Со временем Галя начала понимать: Лера была права. Многие из девиц после отбытия срока не выходили на волю, а становились пациентками закрытой психиатрической лечебницы. Неужели и ее ждало нечто подобное? Но она же всегда считала, что добро всегда торжествует над злом. А выходило все наоборот. Лера убила Никиту и осталась на свободе, а ее заперли в колонию по обвинению в преступлении, которого она не совершала.
Но разве ей было мало истории с родителями? Уже тогда она поняла, что в этом мире все далеко не так, как говорят взрослые. И что правда не поощряется, а ложь зачастую возводится в ранг истины. Мерзавцы и злодеи торжествуют, а те, кто пытается их разоблачить, оказываются в тюрьме или умирают.
Своими мыслями Галя предпочитала ни с кем не делиться, потому что докторша точно бы не поняла ее, а у прочих девочек были собственные проблемы.
Но хуже всего было не это. Хуже всего была Матрена. Матреной, или, вернее, Матреной Харитоновной, звали заместительницу директора колонии, высоченную, словно аршин проглотившую особу непонятного возраста, с рыжим перманентом, всегда намазанным красной помадой ртом и золотым зубом впереди.
Матрена обожала командовать и издеваться. И привыкла, чтобы ей все подчинялись. Тот, кто пытался бунтовать, подвергался ряду мер, которые должны были сломить его волю.
Директор колонии полностью передоверил управление Матрене. Говорили, что он ждет не дождется возможности уйти в самом скором времени на пенсию, а Матрена была самой вероятной кандидаткой на его место.
Матрена с самого начала невзлюбила Галю. Она не упускала возможности дать ей подзатыльник, отвесить удар тяжелым сапогом или прилюдно унизить. В самом начале Галя попыталась дать ей отпор, но за это тотчас была препровождена в карцер, где провела целую неделю.

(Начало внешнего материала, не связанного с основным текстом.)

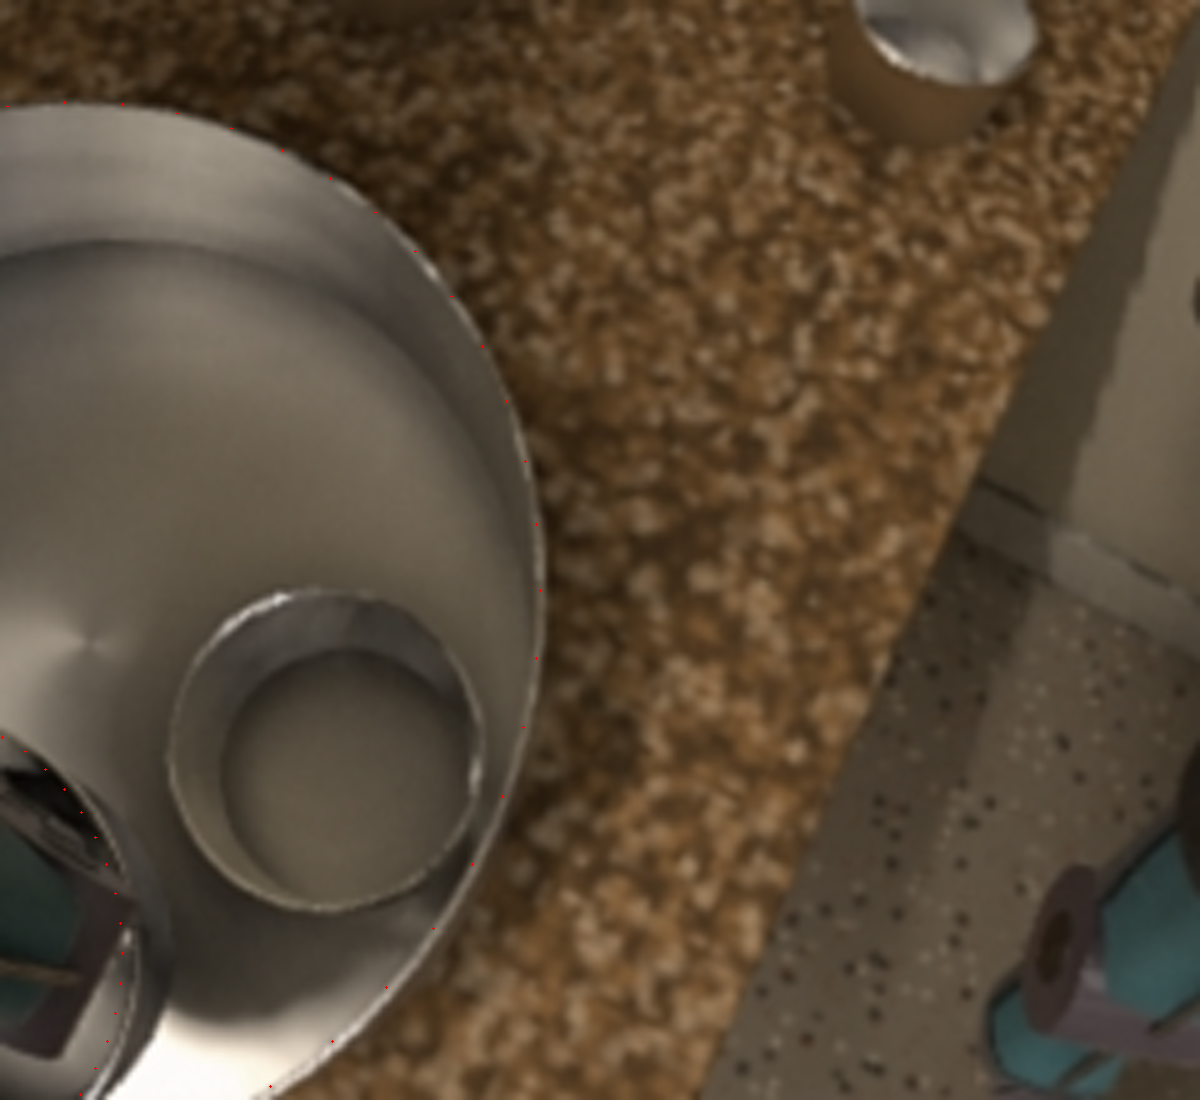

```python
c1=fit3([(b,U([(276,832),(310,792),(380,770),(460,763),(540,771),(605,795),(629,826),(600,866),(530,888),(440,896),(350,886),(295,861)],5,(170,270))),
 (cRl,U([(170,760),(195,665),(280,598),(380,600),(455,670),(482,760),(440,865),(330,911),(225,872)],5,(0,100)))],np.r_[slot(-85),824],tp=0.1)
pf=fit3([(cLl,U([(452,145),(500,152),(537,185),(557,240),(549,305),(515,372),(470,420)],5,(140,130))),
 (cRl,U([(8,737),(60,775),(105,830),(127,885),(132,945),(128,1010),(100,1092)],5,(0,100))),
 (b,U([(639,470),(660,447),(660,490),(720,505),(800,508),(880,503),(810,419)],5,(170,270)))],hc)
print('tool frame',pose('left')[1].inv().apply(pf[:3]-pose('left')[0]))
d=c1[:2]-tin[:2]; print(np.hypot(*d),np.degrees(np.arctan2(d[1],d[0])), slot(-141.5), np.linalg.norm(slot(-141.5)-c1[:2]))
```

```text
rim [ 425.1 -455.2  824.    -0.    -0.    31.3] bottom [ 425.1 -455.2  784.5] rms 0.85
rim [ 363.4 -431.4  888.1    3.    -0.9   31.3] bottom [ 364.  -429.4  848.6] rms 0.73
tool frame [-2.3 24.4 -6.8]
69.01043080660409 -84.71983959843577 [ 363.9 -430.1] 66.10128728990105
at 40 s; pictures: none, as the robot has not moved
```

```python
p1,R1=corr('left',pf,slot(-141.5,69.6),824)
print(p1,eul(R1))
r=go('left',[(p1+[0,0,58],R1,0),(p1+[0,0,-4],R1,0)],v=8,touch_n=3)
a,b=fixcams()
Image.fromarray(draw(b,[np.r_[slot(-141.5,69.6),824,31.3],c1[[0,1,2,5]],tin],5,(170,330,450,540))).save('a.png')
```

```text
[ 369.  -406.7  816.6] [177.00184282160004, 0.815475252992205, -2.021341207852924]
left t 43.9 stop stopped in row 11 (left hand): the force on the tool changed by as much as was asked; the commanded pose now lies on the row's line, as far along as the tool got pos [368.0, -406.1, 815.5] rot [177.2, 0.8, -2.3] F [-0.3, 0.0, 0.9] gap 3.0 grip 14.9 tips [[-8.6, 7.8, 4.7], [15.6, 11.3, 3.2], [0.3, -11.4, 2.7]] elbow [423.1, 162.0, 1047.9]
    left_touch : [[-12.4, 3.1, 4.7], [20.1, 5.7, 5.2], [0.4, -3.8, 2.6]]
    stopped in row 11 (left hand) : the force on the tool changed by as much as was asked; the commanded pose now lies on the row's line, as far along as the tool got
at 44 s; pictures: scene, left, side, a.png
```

За это время девочка хорошо подумала и пришла к выводу, что с Матреной ей не справиться и что если она будет открыто идти с ней на конфликт, то Матрена раздавит ее, как букашку.
Поэтому Галя терпеливо сносила издевательства Матрены, которая, впрочем, скоро переключилась на новеньких. Однако о Гале она не забыла и вызвала ее однажды к себе в кабинет.
Галя перешагнула через порог и увидела Матрену, восседавшую за огромным письменным столом, над которым висел портрет Генсека Черненко. И вдруг Галя вспомнила: именно о нем вели тогда речь мама и папа на кухне, именно его прихода к власти ждали фигуранты «бриллиантового» дела.
Поигрывая ручкой, Матрена взглянула на Галю и, не предлагая ей сесть, заявила:
– Я вижу, ты образумилась, Митрохина! Ну, давно бы так! А то пыталась бузить. Но я такое быстро пресекаю!
Галя молчала, понимая, что Матрена позвала ее зачем-то вполне определенным и уж явно не затем, чтобы читать нотации.
– Но не все такие сообразительные, как ты, – продолжила заместительница директора, – поэтому мне нужно знать, что прочие девицы делают, о чем они говорят, что они затевают!